I’m currently reading a cook book. That’s a rather unusual subject matter for me, as I have a health-induced restricted array of foods I can consume, and have given up mostly on expecting cookbooks to cater for my situation. As I was glancing at book titles in my local library though, this one leaped out at me – Love and Hunger, thoughts on the gift of food. (Charlotte Wood 2012)
It’s an Australian book, and while the author is of a younger generation than mine, because she’s spent much time living in rural towns she speaks a similar language.
The book is a more than a collection of recipes, it’s a thoughtful book about the part food plays in our lives, and our attitudes towards it. I also recommend popping over to her WordPress blog.
One of the chapters – Reclaiming the hostess gift – stirred me into writing this. The Hostess Gift is about not turning up to visit someone empty handed, but bearing a gift, preferably something cooked or grown by the giver. A bottle of wine can be the exception to that. After all, not many indulge in wine making. Although there is the ginger beer….but that’s another story!
“Turning up for dinner at someone’s house empty-handed would be as vulgar as arriving half-dressed.”

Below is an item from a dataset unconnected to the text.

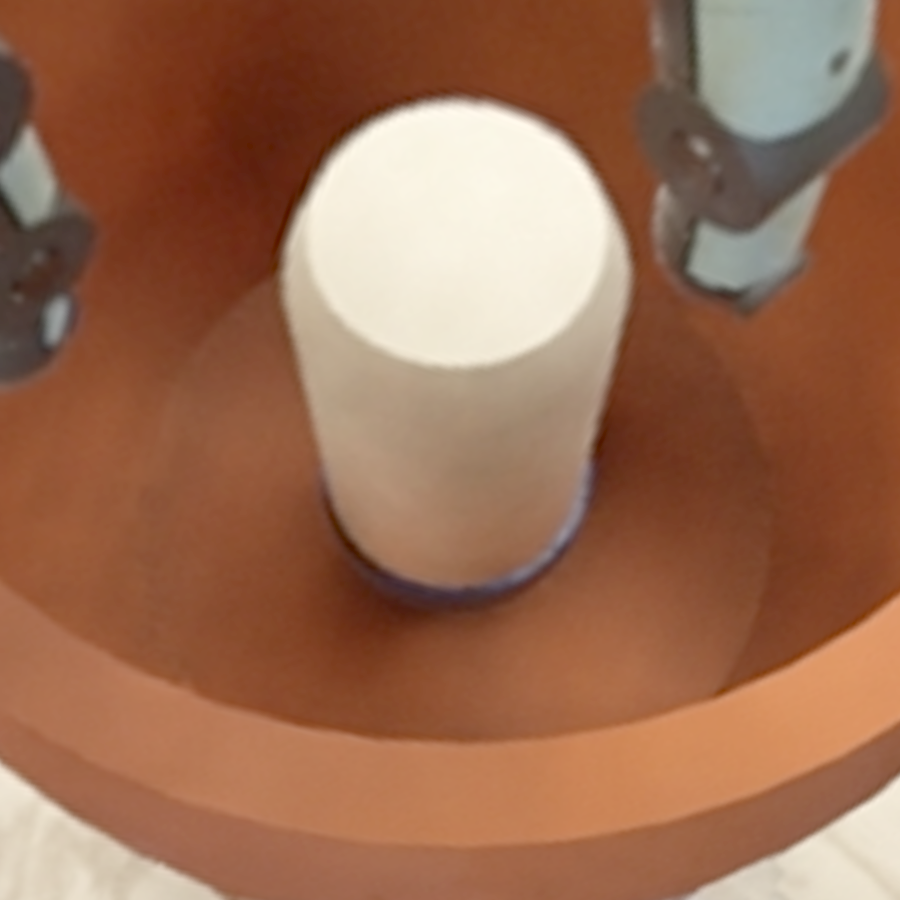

Thinking back to my childhood, where my father grew vegetables and fruit trees and kept chickens and my mother had a flower garden, and row upon row of jams and preserves, there was always something on hand to take when going visiting. One visitor to our home I particularly remember for her wonderful cakes, especially her fruit and nut roll. It was the days of people dropping something off on the doorstep too – sometimes it was easy to guess who the gift had come from, other times not, but it didn’t matter. What did matter was that it was about sharing and caring.
I continued that tradition over the years. Back in the days when I did a great deal of home baking, it may be a fruit cake, biscuits or even bread that I would take when visiting. At various times it could be a harvest from my garden, be it vegetables or a posy of herbs. Friends would arrive with something that spoke of their understanding of me, something that had been selected with thought. It would be received with delight and gratitude.
Yet, in recent times, I’ve noticed a distinct lack of this sharing and caring in action. Perhaps it’s my changed circumstances, but I’m more inclined to believe it’s a symptom of the breakdown in community, where many have no contact with their neighbours, and no understanding of the joy of giving. Is it because we’re too wealthy these days? Is it because people are too busy to produce home made food? Or are they not sufficiently confident of their skills to display to others outside the family? Is it regarded as easier to meet up at a hotel/cafe/restaurant with friends, rather than entertain at home?
Is the ‘hostess gift’ in decline? Perhaps your experience is that it’s alive and well. Maybe its existence or not, is more about personal networks, or location. What do you think?